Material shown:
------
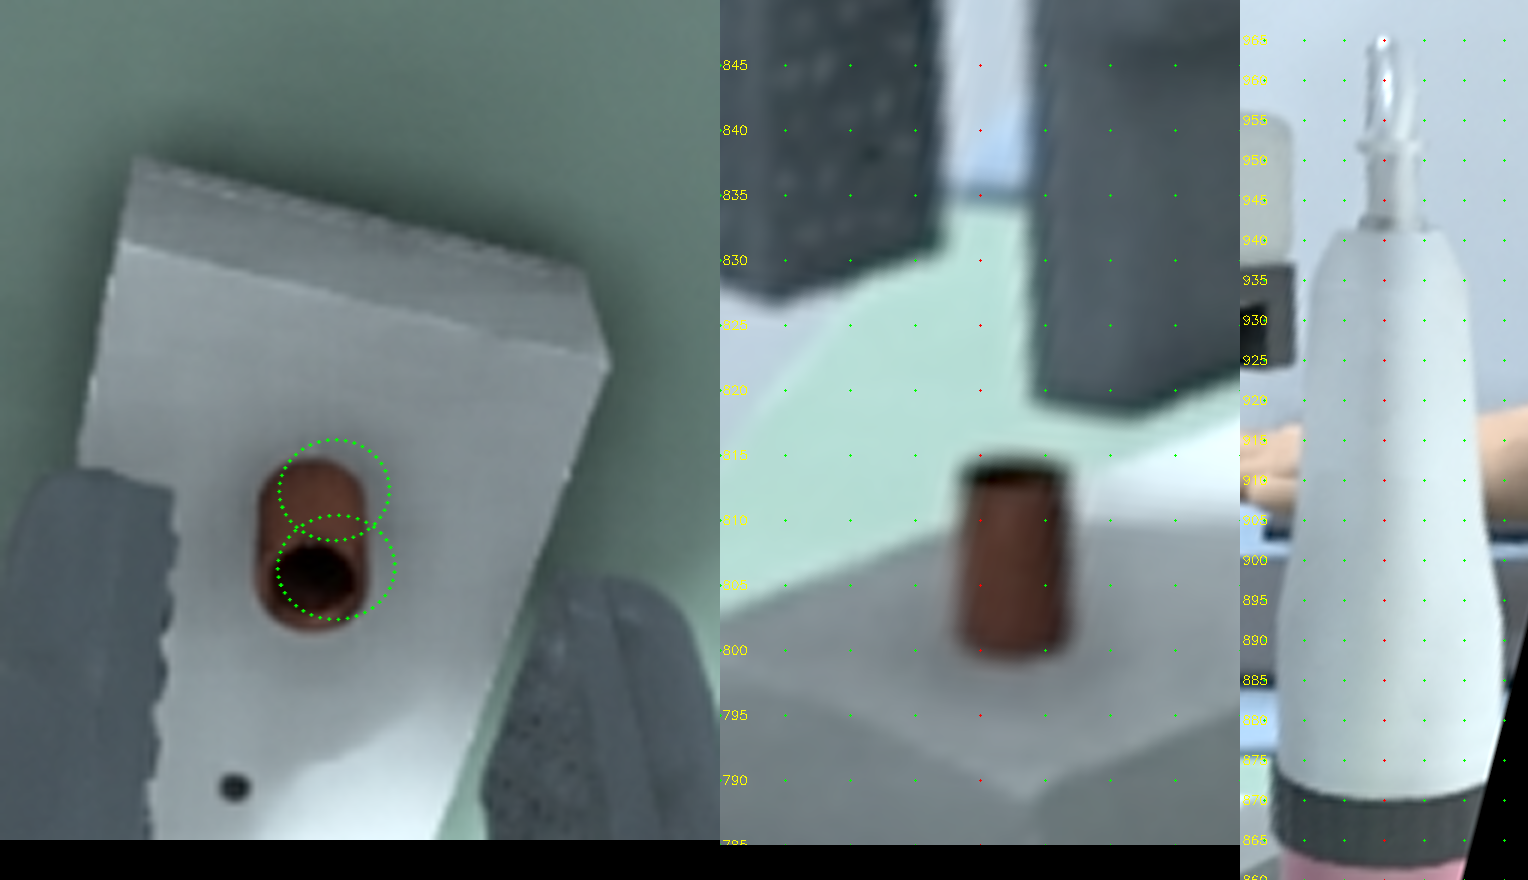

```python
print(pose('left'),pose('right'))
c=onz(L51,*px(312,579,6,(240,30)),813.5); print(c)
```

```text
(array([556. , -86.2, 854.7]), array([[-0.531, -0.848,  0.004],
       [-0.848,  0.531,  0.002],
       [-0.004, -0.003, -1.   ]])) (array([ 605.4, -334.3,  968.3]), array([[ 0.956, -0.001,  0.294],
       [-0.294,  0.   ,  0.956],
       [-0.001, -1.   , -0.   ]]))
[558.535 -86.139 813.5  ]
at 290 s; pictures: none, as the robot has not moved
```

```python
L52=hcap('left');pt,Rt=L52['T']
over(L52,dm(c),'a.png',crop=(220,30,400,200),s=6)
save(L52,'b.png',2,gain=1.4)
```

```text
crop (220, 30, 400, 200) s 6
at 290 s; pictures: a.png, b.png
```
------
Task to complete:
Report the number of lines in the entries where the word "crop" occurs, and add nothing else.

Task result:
2